In this blog, I am starting with Kubernetes. While, I have worked on NSX-T (NCP) integrations with VMware Tanzu solutions in the past year which requires Kubernetes knowledge for deployment, troubleshooting etc.

I am documenting the steps to setup Kubernetes with Calico on my laptop on top of Workstation running Ubuntu 18.04 to get started.

Introduction : What is KUBERNETES

Kubernetes is an open-source container management system that is available for free. It provides a platform for automating deployment, scaling, and operations of application containers across clusters of hosts. Kubernetes gives you the freedom to take advantage of on-premises, hybrid, or public cloud infrastructure, releasing organizations from tedious deployment tasks.

Kubernetes was originally designed by Google and maintained by the Cloud Native Computing Foundation (CNCF). It is quickly becoming the new standard for deploying and managing software in the cloud. Kubernetes follows the master-slave architecture, where, it has a master that provides centralized control for an all agents.
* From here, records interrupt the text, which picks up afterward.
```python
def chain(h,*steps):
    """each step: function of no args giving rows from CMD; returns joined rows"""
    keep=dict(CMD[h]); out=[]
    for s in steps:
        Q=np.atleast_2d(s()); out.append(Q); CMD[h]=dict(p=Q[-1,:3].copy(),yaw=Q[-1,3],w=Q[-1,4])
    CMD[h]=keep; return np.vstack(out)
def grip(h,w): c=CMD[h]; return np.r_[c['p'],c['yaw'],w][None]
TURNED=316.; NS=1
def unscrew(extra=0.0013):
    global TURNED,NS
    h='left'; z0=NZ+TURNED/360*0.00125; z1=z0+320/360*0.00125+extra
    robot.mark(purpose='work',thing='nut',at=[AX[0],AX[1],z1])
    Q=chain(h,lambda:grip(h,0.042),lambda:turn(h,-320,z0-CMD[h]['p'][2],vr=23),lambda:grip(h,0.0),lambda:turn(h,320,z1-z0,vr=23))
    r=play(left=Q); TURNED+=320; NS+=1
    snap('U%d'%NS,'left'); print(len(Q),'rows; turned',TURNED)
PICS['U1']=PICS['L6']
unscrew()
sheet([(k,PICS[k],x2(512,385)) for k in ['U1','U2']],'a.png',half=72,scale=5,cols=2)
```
Kubernetes has several components including, etcd, flannel, kube-apiserver, kube-controller-manager, kube-scheduler, kubelet, kube-proxy, docker and much more.

prerequisite

  • Two new Workstation machine with Ubuntu 18.04 installed
  • A static IP address 192.168.0.103 is configured on the first instance (Master) and 192.168.0.104 is configured on the second instance (worker).
  • Minimum 2GB RAM per instance.
  • A Root password is setup on each instance.

UPDATE LINUX

It’s always good to start with the latest updates thus update your Ubuntu version.

sudo apt-get update -y

CONFIGURING YOUR NODES

Before starting, you will need to configure hosts file and hostname on each server, so each server can communicate with each other using the hostname.
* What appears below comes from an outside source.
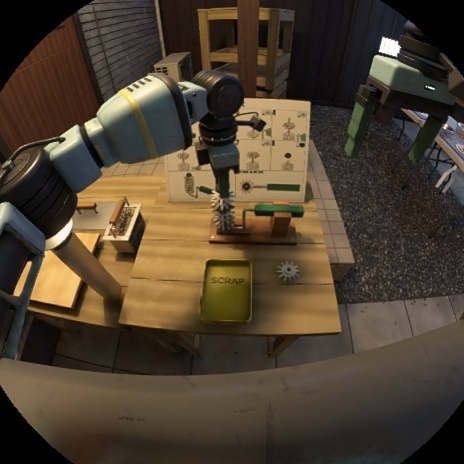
First, open /etc/hosts file on the first server:

nano /etc/hosts

Add the following lines:

192.168.0.103 master-node

192.168.0.104 worker-node

Save and close the file when you are finished, then setup hostname by running the following command:

hostnamectl set-hostname master-node

Next, open /etc/hosts file on second server:

nano /etc/hosts

Add the following lines:

192.168.0.103 master-node

192.168.0.104 worker-node

Save and close the file when you are finished, then setup hostname by running the following command:

hostnamectl set-hostname worker-node

DISABLE SWAP

Next, you will need to disable swap memory on each server. Because, kubelets do not support swap memory and will not work if swap is active or even present in your /etc/fstab file.

You can disable swap memory usage with the following command:

swapoff -a

You can disable this permanent by commenting out the swap file in /etc/fstab:

nano /etc/fstab

Comment out the swap line as shown below:

#/etc/fstab: static file system information. # # Use ‘blkid’ to print the universally unique identifier for a # device; this may be used with UUID= as a more robust way to name devices # that works even if disks are added and removed. See fstab(5). # # <file system> <mount point>   <type>  <options>       <dump>  <pass> # / was on /dev/sda4 during installation UUID=6f612675-026a-4d52-9d02-547030ff8a7e /               ext4    errors=remount-ro 0       1 # swap was on /dev/sda6 during installation #UUID=46ee415b-4afa-4134-9821-c4e4c275e264 none            swap    sw              0       0 /dev/sda5 /Data               ext4   defaults  0 0

Save and close the file, when you are finished.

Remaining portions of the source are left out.